Number of metabolites from various classes reported from P. indica. MT: Monoterpenes; ST: Sesquiterpenes; TT: Triterpenes; CQs: Caffeoylquinic acid derivatives; Flav: Flavonoids; Phen: Phenolics; Lig: Lignans; Thioph: Thiophenes.

Figure 15

Number of reported metabolites from P. indica from various countries.

Figure 16

Number of metabolites isolated from different parts of P. indica.

It is noteworthy that the reported studies in this work validate the efficacy and safety of P. indica and support its traditional uses for treating various ailments and promoting health and well-being, particularly for people for whom modern health care is not easily accessible.

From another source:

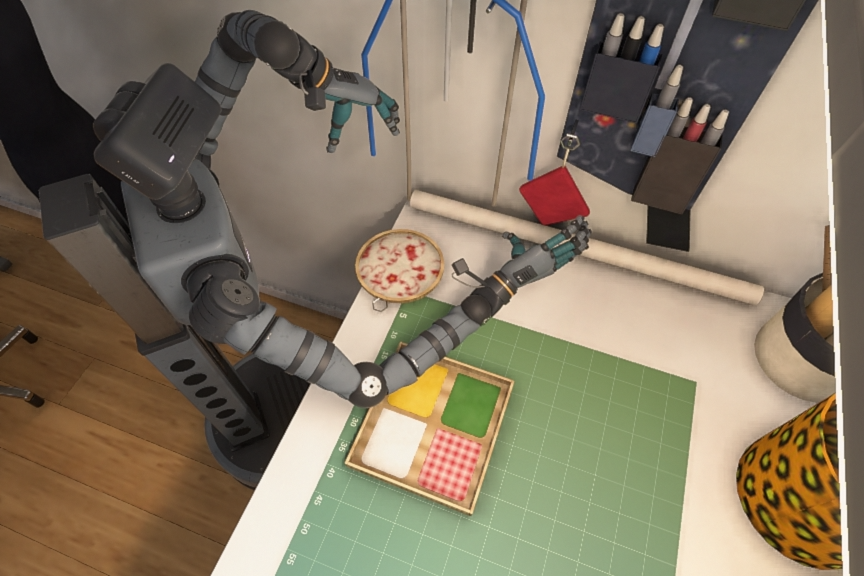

Therefore, reported results could encourage the food supplement manufacturers to develop this plant into a healthy food supplement or medicine for the prevention and treatment of various diseases.

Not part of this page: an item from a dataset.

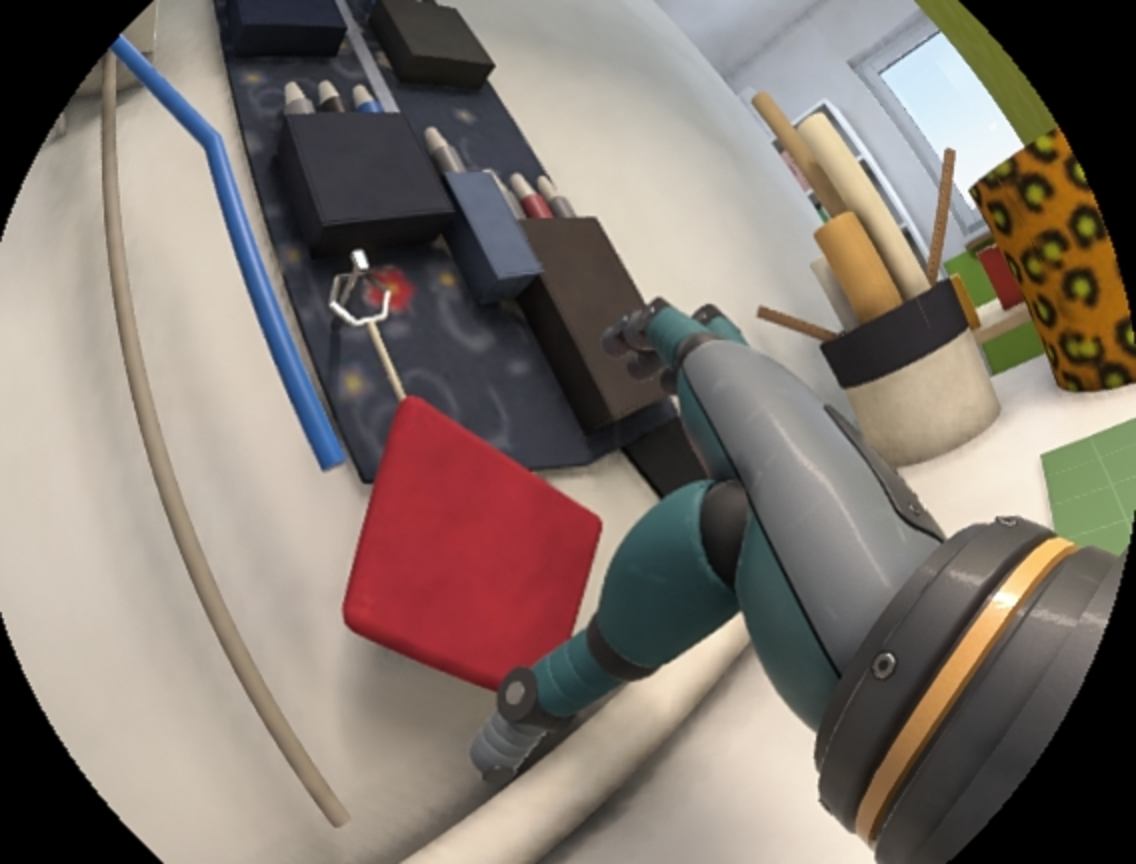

P. indica root and leaf extracts revealed anti-inflammatory potential towards different types of induced inflammations using various models. The suppression of NF-κB, attenuation of antioxidant enzymes, up-regulation of HO-1, and inhibition of PGE2 and 5-LOX are the reported molecular mechanisms for the anti-inflammatory potential of P. indica.

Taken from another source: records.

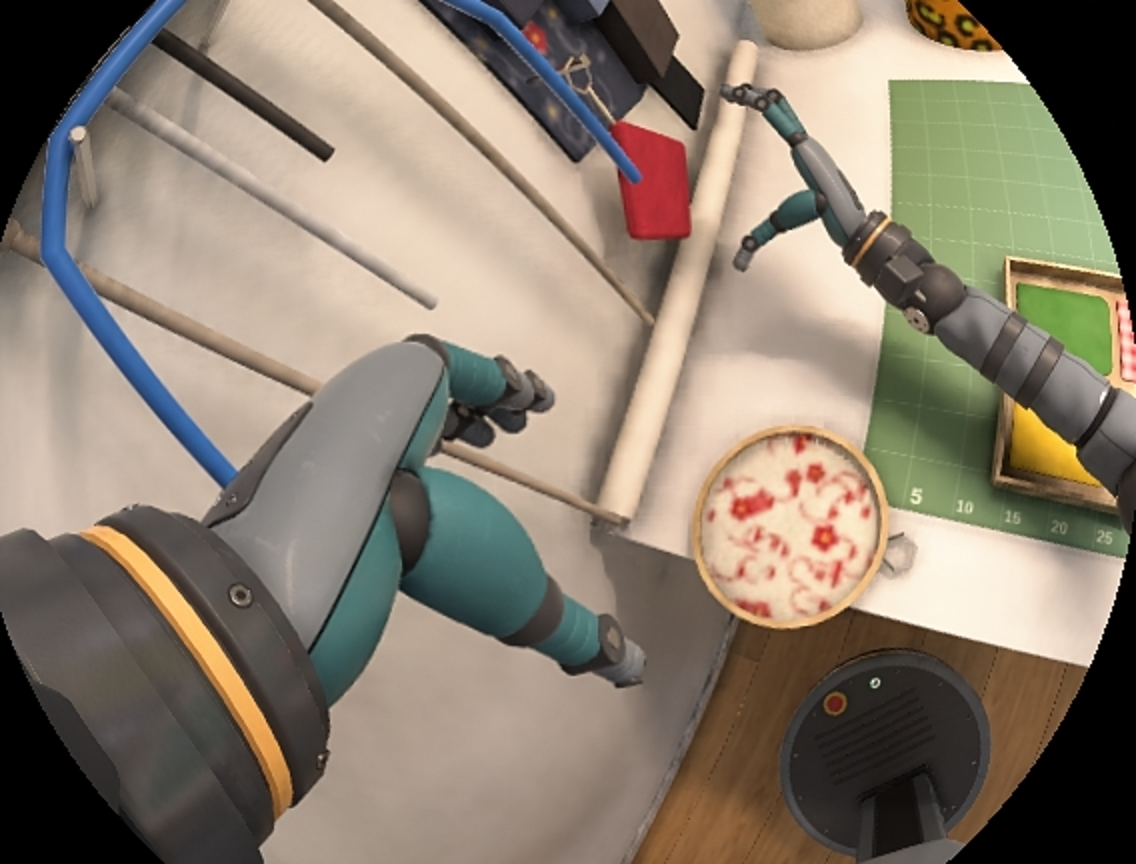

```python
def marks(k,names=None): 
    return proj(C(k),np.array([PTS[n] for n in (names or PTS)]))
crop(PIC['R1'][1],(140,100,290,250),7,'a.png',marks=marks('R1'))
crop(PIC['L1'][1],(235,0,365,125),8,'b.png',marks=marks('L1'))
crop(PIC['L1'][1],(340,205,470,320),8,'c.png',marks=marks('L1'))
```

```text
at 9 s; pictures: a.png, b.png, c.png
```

P. indica leaves/tea could have the potential to prevent and treat metabolic syndrome because they possess blood glucose and lipid-lowering effects. The antihyperlipidemic effect was due to the suppression of adipogenesis and lipase inhibition, whereas the antidiabetic effect was due to the protection of β-cell towards inflammatory responses and apoptosis, α-glucosidase and maltase inhibition, and stimulation of glucose uptake. Further, caffeoylquinic acid derivatives of the leaves were proven to have α-glucosidase inhibitory potential that was promoted by increased numbers of caffeoyl groups linked to quinic acid moiety and methyl esterification of quinic acid’s carboxylic group. The discovery of natural anticancer agents is a major concern of scientists. The reviewed plant was established to have cytotoxic potential, which is most often linked to chemoprevention. The plant was found to promote apoptosis and inhibit the migration and proliferation of diverse cancer cell lines. Further studies are warranted to specify the bioactive compound(s) accountable for the induction of these effects and to elucidate the mechanisms of P. indica on in vivo models.

Additionally, the venom-neutralizing potential of P. indica root was attributed to its phytoconstituents: stigmasterol and beta-sitosterol. The plant showed liver injury, hemorrhoids, and wound-healing capacity.

Several studies confirmed the significant antioxidant potential of various extracts of P. indica that is highly correlated to its high total phenols and flavonoids contents. Therefore, the plant may positively contribute to dietary antioxidant intake. Moreover, P. indica could be further developed into functional food and nutraceutical products.

P. indica extracts and their pharmaceutical preparations possessed antibacterial capacity towards the causative organisms of dental caries, bad body odor, and urinary tract infections.

Despite the diverse studies carried out on P. indica, a limited number of studies focus on the isolation of their chemical constituents and evaluation of their activities. Further, the clinical and toxicity studies suggested the safety of this plant for human use. Based on these facts, the authors hope that this review highlights the role of P. indica in various treatments and recommend that further phytochemical and clinical research should be conducted on this traditional medicinal plant for the discovery of safer drugs.